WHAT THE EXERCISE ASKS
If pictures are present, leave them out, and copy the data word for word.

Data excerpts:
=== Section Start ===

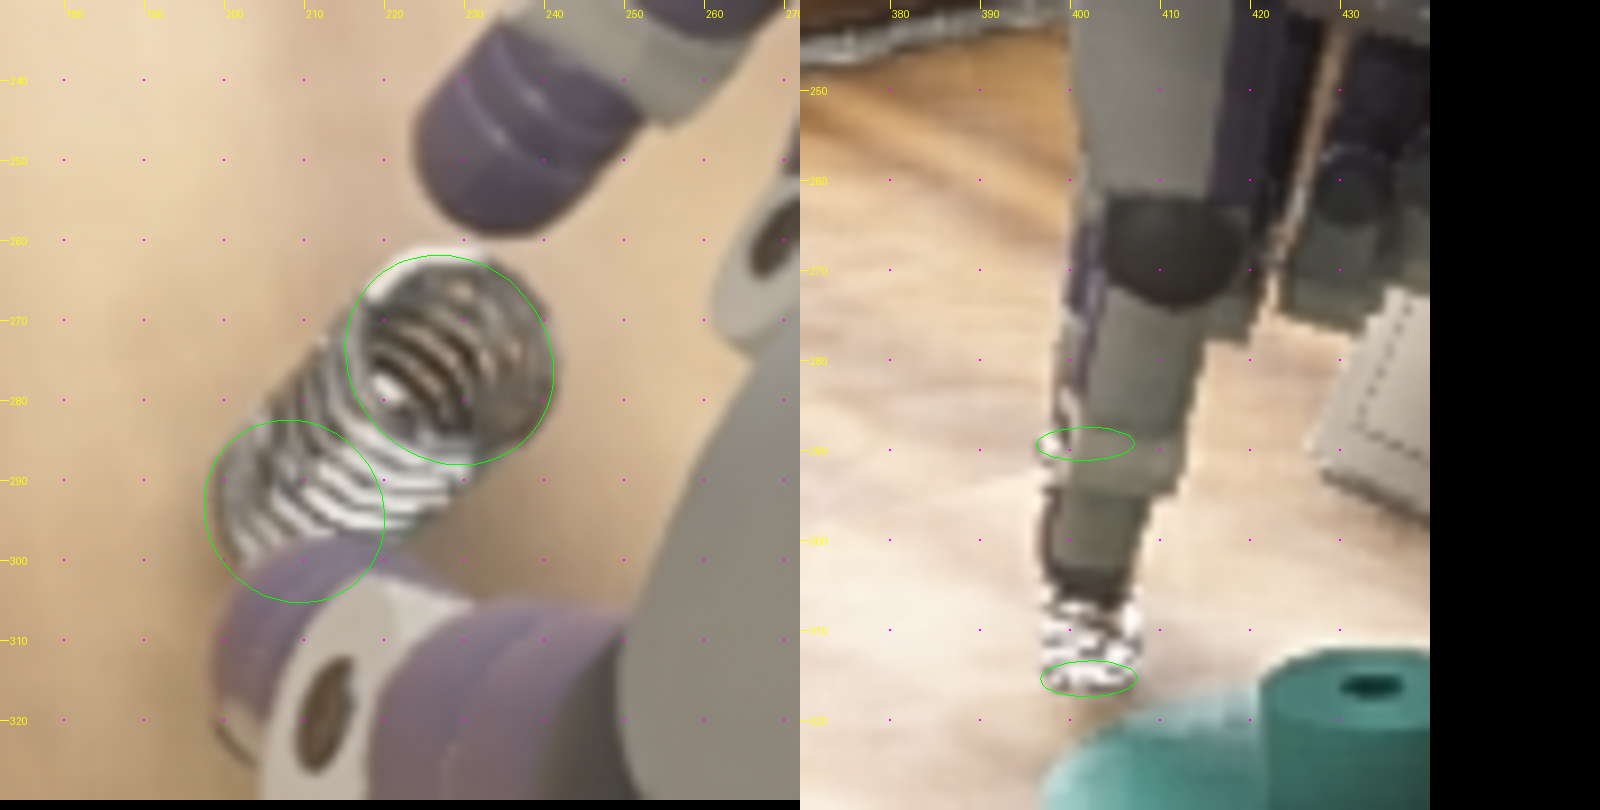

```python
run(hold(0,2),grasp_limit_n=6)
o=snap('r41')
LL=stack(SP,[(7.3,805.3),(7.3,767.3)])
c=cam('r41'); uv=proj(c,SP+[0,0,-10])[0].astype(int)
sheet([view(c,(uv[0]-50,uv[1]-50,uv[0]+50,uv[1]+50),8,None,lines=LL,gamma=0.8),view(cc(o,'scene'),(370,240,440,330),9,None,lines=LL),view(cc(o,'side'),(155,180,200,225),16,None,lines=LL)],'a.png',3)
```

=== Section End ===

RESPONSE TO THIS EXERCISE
```python
run(hold(0,2),grasp_limit_n=6)
o=snap('r41')
LL=stack(SP,[(7.3,805.3),(7.3,767.3)])
c=cam('r41'); uv=proj(c,SP+[0,0,-10])[0].astype(int)
sheet([view(c,(uv[0]-50,uv[1]-50,uv[0]+50,uv[1]+50),8,None,lines=LL,gamma=0.8),view(cc(o,'scene'),(370,240,440,330),9,None,lines=LL),view(cc(o,'side'),(155,180,200,225),16,None,lines=LL)],'a.png',3)
```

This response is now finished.